The salt trucks were already running, their plows lifted for now. The heavily traveled streets of Alexandria would stay clear for a while yet. The sidewalks were another matter.

She stepped carefully in her three-inch heels. They were perfectly safe to wear in the hotel, but here, on the slick sidewalk, was another story. She held the skirt of her winter white velvet dress to her ankles and wished she had just tried to grab a cab and risk going home rather than attempting to hide for a while.

There were few places she could hide where she wasn’t well known. The bar was one of those places. She had been inside it several times in the past year. It was close to the hotels she was forced to attend events in, and those events invariably included her ex-husband, Drew.

She lowered her head as she ducked into the bar, pulling the wrap that was much too light for this weather around her cold arms.

She waved to the bartender and he nodded quickly as she headed to the table she always snagged. In the corner, where it was dark and shadowed and she could watch. Just watch the patrons as they chatted, laughed, joked.

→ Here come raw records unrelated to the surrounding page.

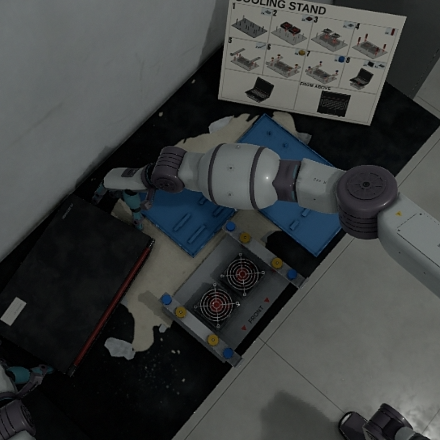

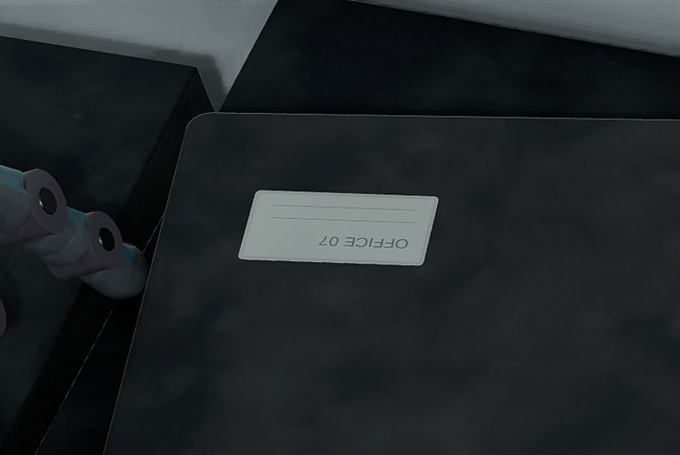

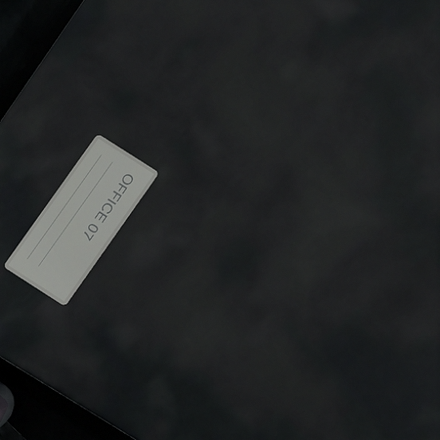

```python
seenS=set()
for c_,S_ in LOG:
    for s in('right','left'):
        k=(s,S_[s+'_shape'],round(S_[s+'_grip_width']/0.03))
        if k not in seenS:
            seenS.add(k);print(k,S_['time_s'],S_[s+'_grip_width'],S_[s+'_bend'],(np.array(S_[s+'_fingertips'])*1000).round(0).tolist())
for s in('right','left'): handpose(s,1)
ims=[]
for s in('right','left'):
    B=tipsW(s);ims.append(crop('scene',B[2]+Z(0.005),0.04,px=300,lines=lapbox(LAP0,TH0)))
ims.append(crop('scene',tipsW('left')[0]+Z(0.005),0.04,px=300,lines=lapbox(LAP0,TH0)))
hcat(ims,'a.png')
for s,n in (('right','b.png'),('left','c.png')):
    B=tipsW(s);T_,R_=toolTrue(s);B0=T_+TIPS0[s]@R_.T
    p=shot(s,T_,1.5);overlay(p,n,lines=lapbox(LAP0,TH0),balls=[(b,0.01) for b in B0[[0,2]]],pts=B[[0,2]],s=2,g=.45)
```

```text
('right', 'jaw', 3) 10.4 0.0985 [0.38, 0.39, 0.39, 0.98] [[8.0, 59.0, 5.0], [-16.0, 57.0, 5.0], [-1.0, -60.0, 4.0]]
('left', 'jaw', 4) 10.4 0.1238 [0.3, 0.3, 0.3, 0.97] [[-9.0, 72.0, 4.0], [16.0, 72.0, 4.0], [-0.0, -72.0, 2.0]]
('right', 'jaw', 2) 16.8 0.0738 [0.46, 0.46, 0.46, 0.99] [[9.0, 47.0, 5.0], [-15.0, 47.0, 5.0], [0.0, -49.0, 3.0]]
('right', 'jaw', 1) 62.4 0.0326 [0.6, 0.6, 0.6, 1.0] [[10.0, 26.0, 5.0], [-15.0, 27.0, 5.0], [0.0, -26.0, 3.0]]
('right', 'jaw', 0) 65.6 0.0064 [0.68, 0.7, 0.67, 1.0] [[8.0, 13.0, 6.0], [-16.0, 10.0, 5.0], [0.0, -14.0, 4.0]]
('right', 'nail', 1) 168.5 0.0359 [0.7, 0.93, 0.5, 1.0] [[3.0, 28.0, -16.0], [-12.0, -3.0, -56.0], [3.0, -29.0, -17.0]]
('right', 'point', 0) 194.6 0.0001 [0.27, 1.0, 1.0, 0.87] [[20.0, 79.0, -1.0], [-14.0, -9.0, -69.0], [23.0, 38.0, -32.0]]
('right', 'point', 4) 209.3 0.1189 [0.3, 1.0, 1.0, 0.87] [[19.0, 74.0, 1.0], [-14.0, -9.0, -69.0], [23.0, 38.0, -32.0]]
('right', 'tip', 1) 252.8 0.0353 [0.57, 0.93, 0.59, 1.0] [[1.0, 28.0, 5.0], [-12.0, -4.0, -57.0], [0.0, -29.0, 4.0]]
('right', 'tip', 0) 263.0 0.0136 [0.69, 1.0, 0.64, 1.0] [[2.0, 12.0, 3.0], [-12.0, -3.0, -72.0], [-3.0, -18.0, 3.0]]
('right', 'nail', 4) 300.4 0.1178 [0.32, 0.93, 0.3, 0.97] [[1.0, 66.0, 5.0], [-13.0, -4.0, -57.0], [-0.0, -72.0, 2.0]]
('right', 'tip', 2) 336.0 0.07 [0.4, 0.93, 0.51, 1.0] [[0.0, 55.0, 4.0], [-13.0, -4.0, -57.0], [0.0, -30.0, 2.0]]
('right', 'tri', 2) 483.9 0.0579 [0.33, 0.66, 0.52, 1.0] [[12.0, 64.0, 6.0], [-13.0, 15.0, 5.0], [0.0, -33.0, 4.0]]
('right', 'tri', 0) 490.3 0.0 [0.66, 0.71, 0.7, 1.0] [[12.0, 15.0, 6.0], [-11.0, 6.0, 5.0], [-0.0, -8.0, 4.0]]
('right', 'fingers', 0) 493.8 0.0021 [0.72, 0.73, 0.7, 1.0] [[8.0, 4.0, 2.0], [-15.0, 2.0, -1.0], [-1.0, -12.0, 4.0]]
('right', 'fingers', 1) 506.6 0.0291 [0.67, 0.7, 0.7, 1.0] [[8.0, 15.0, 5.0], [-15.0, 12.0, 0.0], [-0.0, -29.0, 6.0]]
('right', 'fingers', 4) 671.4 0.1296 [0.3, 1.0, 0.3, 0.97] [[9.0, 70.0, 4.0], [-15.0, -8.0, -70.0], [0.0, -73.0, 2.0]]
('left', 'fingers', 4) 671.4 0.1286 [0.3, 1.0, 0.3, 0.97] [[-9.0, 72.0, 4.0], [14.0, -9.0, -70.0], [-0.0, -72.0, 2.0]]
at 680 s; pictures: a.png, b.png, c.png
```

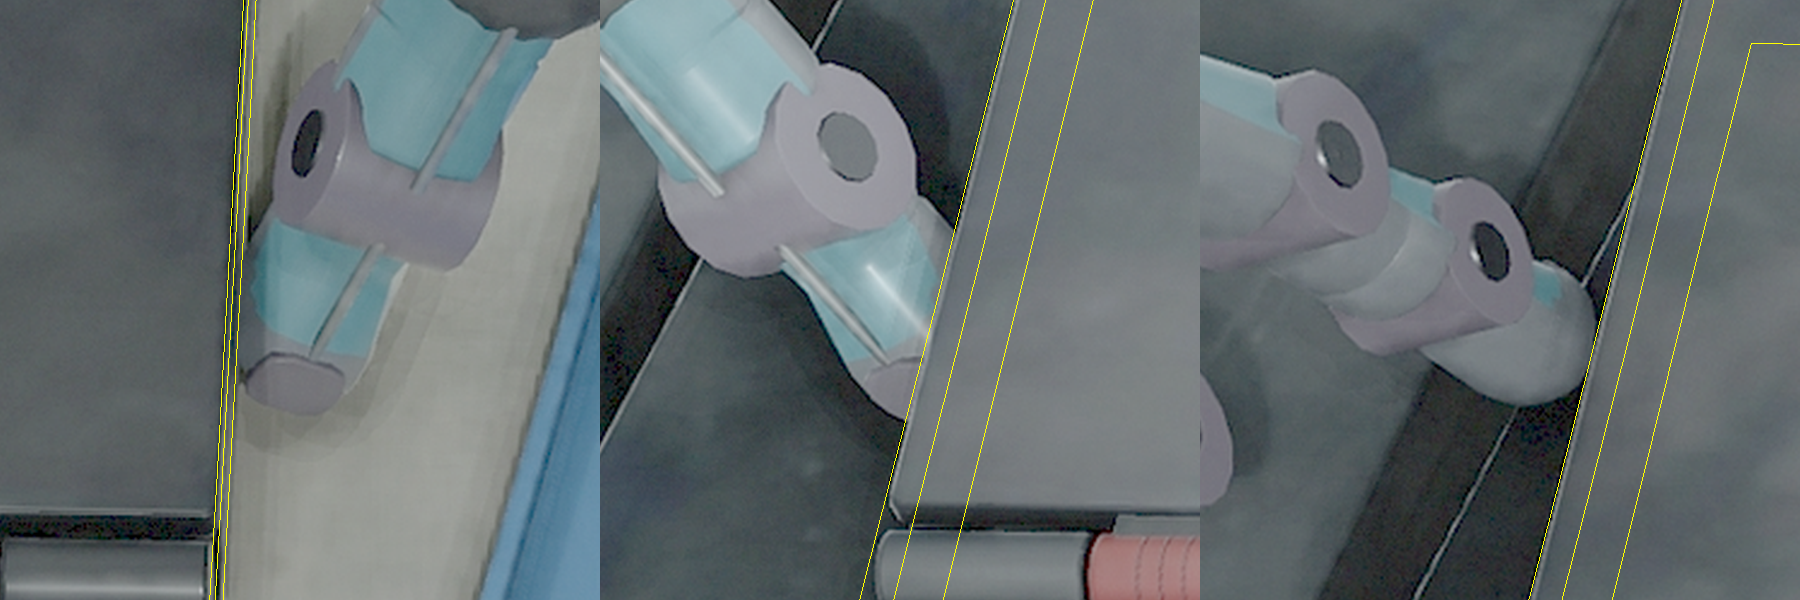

Friends came in with friends or business associates. They could get a little loud, but they laughed and slapped each other on the back and had fun.

“It’s a little cold out there tonight, honey.” The barmaid, a young woman named Andrea, sat a chilled bottle of beer in front of Kia and smiled back at her in concern as she let her eyes rove over her evening gown.

Andrea was quiet, a dark brunette with laughing gray eyes and a smile for everyone. Her sweater and jeans attested to the fact that the chill in the air outside often seeped inside here as well.

“Yes, it is,” Kia agreed as she accepted the beer. “They’re saying several inches of snow tonight and much more in the morning.”

“Ten inches, last I heard,” Andrea agreed, “We should all just hunker down with a hot man and a hotter fire.”

Kia smiled as Andrea turned away.

The pub wasn’t very full tonight. It was only the middle of the week, after all. She sipped at her beer and pulled the wrap closer around her shoulders, repressing a shiver as she looked around.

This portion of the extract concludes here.